An archaeological excavation in Staffin has yielded a fragment of worked bone, and several hundred flints, which could provide further clues about life in the area 8,000 years ago.
The discoveries were made during the dig in September as University of the Highlands and Islands archaeologists investigated a suspected Mesolithic building by Staffin Bay. While the structure is expected to be confirmed as post-medieval the discovery of other material, including the possible bead which was recovered from material below it, which could offer a fuller picture of the area’s hunter-gatherer period.
The worked bone is 12-mm long, burnt, and appears to have been deliberately shaped at one end and perhaps drilled at the other, although this could be a fracture break during burning. It could have been a toggle or bead, perhaps worn on an item of clothing or part of a necklace if the drilling is authentic, or part of a burnt bevel-ended tool. Further analysis is required by UHI.
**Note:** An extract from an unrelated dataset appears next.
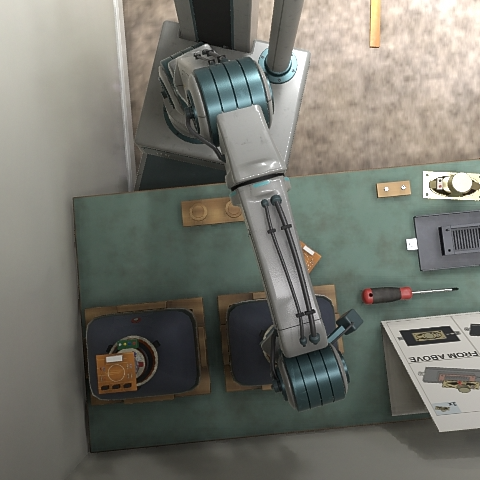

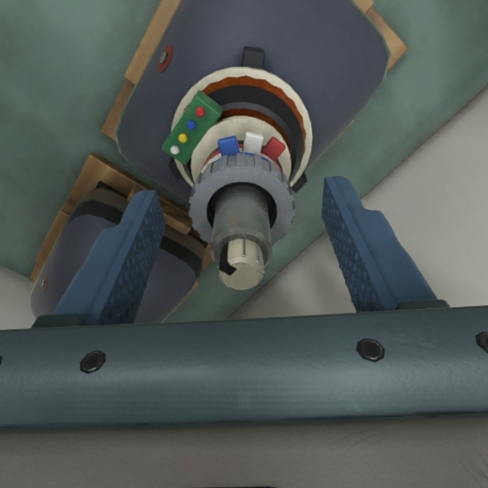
Dan Lee, UHI lifelong learning and outreach archaeologist, said the site may have been one of several along Staffin Bay where hunter-gatherers congregated and worked stone, perhaps exploiting resources such as fish and mammals at the mouth of the Kilmartin River.
Mr Lee said further excavations, which could investigate if hearths or structural evidence survived, would help define this period of activity at the site. “Although the structure did not turn out to be prehistoric, it has protected significant evidence for Mesolithic activity below it,” said Mr Lee. “Hopefully we have enough material for radiocarbon dates and further excavation would be useful to better define the extent of the site. The UHI Archaeology Institute looks forward to working with Staffin Community Trust on future phases of the project”.
SCT director Dugald Ross, who had monitored the site for several years, said: “The excavation has given us the opportunity of adding to our knowledge of early habitation of Staffin and although the circular foundation now appears to be a later date than initially thought the lower levels have yielded material which is typical of the first groups of people to have arrived in Scotland after the last Ice Age.”